30 Mayıs-5 Haziran arası
Lösemi Haftası idi.
Lösemi, genel olarak vücudumuzun kan hücrelerinden birisi olan ve bedenimizin mikroplar dahil yabancı hücrelere karşı savunmasıyla görevli lökosit (akyuvar) adı ile anılan hücrelerinin aşırı ve kontrolsüz çoğalmasını ifade eder. Erişkinlerde ve çocuklarda klinik olarak farklı seyreder. Çocukluk çağının da en sık görülen kanser tiplerindendir. Kan yapıcı kemik iliğinde aşırı çoğalan anormal akyuvar hücreleri, normal hücrelerin gelişimine fırsat bırakmaz ve eritrosit, lökosit, trombosit gibi kan hücre fonksiyon yetersizliklerine bağlı kansızlık, solukluk, kanama, ateş ve enfeksiyonlar görülür.
Lösemileri oluşturan birçok faktör söz konusudur: Radyasyon, kimyasal toksik ajanlar ve genetik başta olmak üzere, virüsler ve kötü beslenme ilk kalemde sayılabilir.
Erişkinlerdeki sıklığı yüzbinde 2 ila 4 arsında değişmektedir. Ama yaşla beraber artarak yüzbinde 13'lere kadar çıkmaktadır.
Halihazırda var olan kanserlerin yüzde 3 ila 5'ini lösemiler oluşturmaktadır.
Ancak 35 yaş altı kansere bağlı ölümlerin büyük çoğunluğunun nedenidir.
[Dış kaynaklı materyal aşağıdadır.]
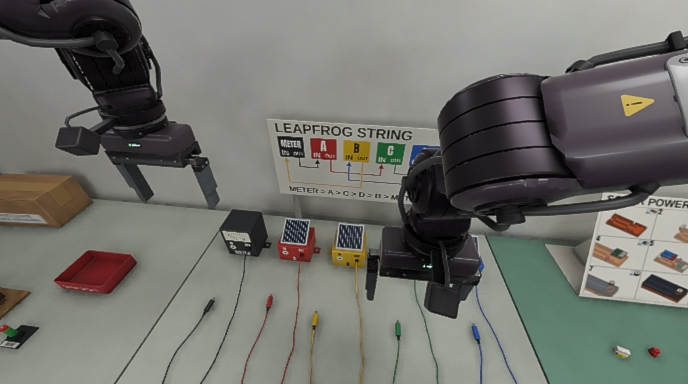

Akut ve kronik olarak iki alt grupta seyretmektedir ve tedavileri de farklılıklar arzetmektedir. Akut olanlarında ana tedavi kemoterapidir, şikayetlere yönelik, önleme, komplikasyon ve destek tedavileri de oldukça önemlidir. Kemik iliği nakli, hastalarda önemli bir tedavi seçeneğidir ve uygun vakalarda yüz güldürücüdür.
İzmir'de,
Ege ve Dokuz Eylül Üniversiteleri ile İzmir Üniversitesi Medicalpark Hastanesi KİT Üniteleri hem ilimize hem de tüm ülkeye bu konuda yeri doldurulamaz hizmetlerde bulunmaktadır.
Dünyada yakın geçmişte 1 milyonuncu kemik iliği ve hemopoietik kök hücre nakli başarı ile yapıldı. Türkiye'de henüz yıllık sayı 2500'ler seviyesinde. Ülke ihtiyacının ise, 3 bin 500 civarında olduğu bilinmekte.
Ayrıca kök hücre (doku bilgi) bankası ihtiyacı da oldukça barizdir ve umarız ki, ülkemizin üçüncü doku bankası İzmir'e açılır.
Öte yandan, 14 Haziran
'gönüllü kan bağışı' günü. Ülkemizin yıllık kan ihtiyacı, afet gibi olağanüstü durumlar hariç 1 milyon 900 bin ünitedir ve
Kızılay, bunun yaklaşık yüzde 75'ini karşılayabilmekte.
Kan, sanılanın aksine acil değil, sürekli ihtiyaçtır ve gönüllülük bilincini artırarak bir hayat kurtarmanın hazzı ve insanlık görevi tüm vatandaşlara bir algı ve farkındalık duygusu olarak aşılanabilir. Ayrıca, Kızılay kan bağış ünitelerine gidildiğinde,
'afarez bağış formu' da doldurularak, tam kan bileşenlerinden sadece trombosit bileşenini alınıp diğerlerinin vericiye tekrar verildiği bir işlem için de gönüllü olunabilir.
Afarez sonrası geçen bir günün ardından tekrar normal kan bağışı da yapılabilmektedir.
Sonuç olarak, yurttaşların, kan ve doku bankalarında, gönüllülük esaslı yapmış olduğu ve çok az zamanlarını alacak bağışlar, birçok hayatı kurtaracaktır.